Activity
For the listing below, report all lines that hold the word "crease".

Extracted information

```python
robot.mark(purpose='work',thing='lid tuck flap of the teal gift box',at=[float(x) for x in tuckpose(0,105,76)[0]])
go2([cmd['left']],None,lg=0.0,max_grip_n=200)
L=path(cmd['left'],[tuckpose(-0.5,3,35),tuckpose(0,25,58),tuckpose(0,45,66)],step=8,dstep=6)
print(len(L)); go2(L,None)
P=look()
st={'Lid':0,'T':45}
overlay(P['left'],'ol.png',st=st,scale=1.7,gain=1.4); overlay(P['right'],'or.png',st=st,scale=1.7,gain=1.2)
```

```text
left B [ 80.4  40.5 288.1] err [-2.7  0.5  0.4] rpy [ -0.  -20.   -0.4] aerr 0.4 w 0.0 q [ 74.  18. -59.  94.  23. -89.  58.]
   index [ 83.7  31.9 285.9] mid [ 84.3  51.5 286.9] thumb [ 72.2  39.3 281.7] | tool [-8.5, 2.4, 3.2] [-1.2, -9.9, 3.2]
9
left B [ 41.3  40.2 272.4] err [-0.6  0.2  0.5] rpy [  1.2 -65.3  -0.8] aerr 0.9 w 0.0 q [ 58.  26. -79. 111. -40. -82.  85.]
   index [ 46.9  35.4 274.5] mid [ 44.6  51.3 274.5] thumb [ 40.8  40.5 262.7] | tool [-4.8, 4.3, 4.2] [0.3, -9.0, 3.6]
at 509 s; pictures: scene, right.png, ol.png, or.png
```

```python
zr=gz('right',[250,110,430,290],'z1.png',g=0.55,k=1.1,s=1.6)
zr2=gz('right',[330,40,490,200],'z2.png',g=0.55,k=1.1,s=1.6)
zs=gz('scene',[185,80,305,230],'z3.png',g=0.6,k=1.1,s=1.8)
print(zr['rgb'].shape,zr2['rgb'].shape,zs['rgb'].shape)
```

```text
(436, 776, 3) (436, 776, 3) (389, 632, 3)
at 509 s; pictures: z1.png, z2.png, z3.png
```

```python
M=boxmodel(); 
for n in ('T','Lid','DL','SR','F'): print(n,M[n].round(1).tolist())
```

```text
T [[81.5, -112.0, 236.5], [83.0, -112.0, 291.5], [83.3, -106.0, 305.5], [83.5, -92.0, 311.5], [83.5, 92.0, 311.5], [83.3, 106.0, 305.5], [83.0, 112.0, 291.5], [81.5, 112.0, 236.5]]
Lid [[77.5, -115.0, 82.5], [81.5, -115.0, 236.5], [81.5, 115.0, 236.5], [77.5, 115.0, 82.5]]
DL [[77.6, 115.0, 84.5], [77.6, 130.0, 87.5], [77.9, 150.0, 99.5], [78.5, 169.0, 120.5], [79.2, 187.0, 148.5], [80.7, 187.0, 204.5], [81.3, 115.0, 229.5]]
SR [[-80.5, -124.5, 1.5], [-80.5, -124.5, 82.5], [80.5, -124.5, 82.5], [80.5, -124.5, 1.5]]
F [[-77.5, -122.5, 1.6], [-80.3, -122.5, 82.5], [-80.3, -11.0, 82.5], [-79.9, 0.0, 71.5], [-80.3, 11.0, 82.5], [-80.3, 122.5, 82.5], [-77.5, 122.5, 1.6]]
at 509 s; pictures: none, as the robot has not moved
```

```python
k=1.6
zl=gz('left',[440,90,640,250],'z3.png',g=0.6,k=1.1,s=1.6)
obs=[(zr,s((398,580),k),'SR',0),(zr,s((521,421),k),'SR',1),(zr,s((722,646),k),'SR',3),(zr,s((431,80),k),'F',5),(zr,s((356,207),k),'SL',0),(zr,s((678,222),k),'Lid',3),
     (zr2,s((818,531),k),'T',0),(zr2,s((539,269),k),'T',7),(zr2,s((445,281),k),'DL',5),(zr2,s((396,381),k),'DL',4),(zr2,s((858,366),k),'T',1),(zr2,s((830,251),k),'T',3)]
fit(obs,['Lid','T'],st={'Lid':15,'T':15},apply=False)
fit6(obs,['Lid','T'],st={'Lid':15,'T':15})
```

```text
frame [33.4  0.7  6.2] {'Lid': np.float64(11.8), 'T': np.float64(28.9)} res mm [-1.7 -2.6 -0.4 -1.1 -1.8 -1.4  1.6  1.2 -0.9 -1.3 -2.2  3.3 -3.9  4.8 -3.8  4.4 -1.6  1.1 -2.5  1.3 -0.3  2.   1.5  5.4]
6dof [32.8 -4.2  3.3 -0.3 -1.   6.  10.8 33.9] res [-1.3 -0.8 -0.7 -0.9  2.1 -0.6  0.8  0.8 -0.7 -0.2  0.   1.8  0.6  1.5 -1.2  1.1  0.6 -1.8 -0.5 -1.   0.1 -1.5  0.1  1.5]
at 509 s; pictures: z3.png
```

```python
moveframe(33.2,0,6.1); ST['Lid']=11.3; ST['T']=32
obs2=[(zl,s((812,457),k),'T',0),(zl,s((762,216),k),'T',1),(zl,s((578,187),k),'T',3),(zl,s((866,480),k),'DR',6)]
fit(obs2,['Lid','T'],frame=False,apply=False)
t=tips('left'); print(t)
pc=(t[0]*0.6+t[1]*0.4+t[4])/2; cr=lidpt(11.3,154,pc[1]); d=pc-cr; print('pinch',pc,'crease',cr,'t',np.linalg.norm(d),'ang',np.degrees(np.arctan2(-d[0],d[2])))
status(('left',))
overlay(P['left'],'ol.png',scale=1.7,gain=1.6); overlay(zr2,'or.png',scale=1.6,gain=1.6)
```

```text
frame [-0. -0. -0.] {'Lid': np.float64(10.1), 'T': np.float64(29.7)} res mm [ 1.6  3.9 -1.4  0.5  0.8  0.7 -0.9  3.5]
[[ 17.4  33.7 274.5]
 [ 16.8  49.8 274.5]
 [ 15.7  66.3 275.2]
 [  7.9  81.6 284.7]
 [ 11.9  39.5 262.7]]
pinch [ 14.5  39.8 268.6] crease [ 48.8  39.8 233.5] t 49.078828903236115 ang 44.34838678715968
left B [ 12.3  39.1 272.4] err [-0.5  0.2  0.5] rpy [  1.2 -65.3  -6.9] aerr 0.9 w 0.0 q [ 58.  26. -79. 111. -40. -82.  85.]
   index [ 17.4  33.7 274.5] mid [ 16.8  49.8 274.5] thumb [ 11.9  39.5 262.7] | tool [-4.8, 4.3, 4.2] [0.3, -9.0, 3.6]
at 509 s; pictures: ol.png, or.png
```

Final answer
pc=(t[0]*0.6+t[1]*0.4+t[4])/2; cr=lidpt(11.3,154,pc[1]); d=pc-cr; print('pinch',pc,'crease',cr,'t',np.linalg.norm(d),'ang',np.degrees(np.arctan2(-d[0],d[2])))
pinch [ 14.5  39.8 268.6] crease [ 48.8  39.8 233.5] t 49.078828903236115 ang 44.34838678715968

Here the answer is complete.